I once suggested to a client that she have dinner with a man before having sex with him. She looked at me in horror.

What?” she exclaimed, “Have a meal with someone I’ve never met before? Are you crazy?”

No, I’m not crazy.

No matter how it may be publically depicted, the alcohol and drug fueled hook-up sexuality simply feels awful – especially the next morning when your breath stinks and you can’t find your underwear. Let’s get real. Sexuality without intimacy isn’t quite as fun as the hype would have you believe. Further, you get hurt or hurt someone else when you neither know nor understand your partner.

Finally, by popular demand, I am posting my five tips toward successful dating. In other words, here are some ideas for how to behave before you even think about having sex with someone. Here goes:

First, listen. You aren’t that important. When you are meeting someone for the first time try to find out more about who they are. If you both people practice the fine art of asking each other questions you might find yourself in a meaningful conversation. You actually might get to know someone else who might even be interesting enough to enlarge your personal world ever so slightly.

Second, try doing things together instead of sitting around a table behind a drink. When you present your best-self act with polished defenses you and your fellow mannequin will have extinguished any chance of spark. Instead, take a walk through the park. Ride bikes. Watch a great show. Volunteer together. Tour a museum. Shared activities make it easier for your more authentic self to spontaneously emerge. That’s when sparks happen.
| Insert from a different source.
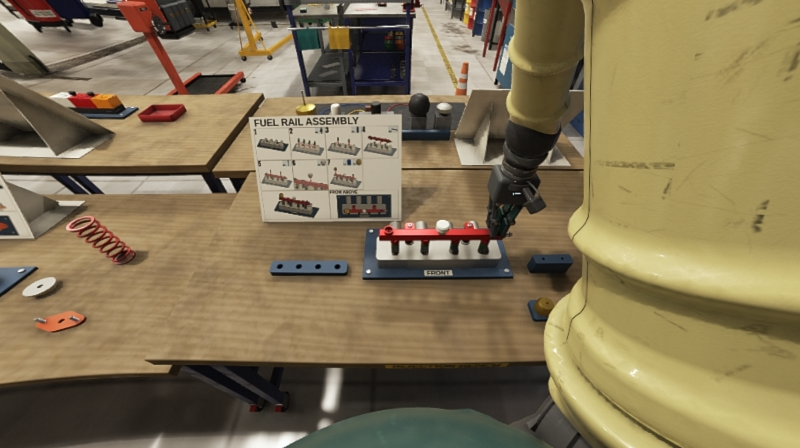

Third, be honest about what you want. If you really want to be a friend with benefits no tears allowed when your special someone declares their love for another. It’s okay to only want a casual sexual relationship but no complaints when that’s all your partner gives you. But if what you really want is something with potential don’t settle for anything less. Better to wait than to lie about what you really want. Better to be disappointed up front than later.

Fourth, try doing things with groups of friends. This reduces “dating” pressure. You can observe each other gracefully and get to know each other in a variety of contexts. You can see how someone you like interacts with others, and observe them acting more naturally.

Finally, no one is perfect, especially you. Remain mindful of your shortcomings. When you meet someone else who has some, you’ll feel right at home. This doesn’t suggest “settling.” It means accepting that the deepest and truest love happens to real essentially imperfect people.

Being a real person has gone out of favor, along with the extraordinary beauty of sexuality. Old-fashioned romances have become downright counter-cultural. So if you decide to give it a try, keep the secret. You might find yourself pleasantly surprised at how exciting intimacy can be.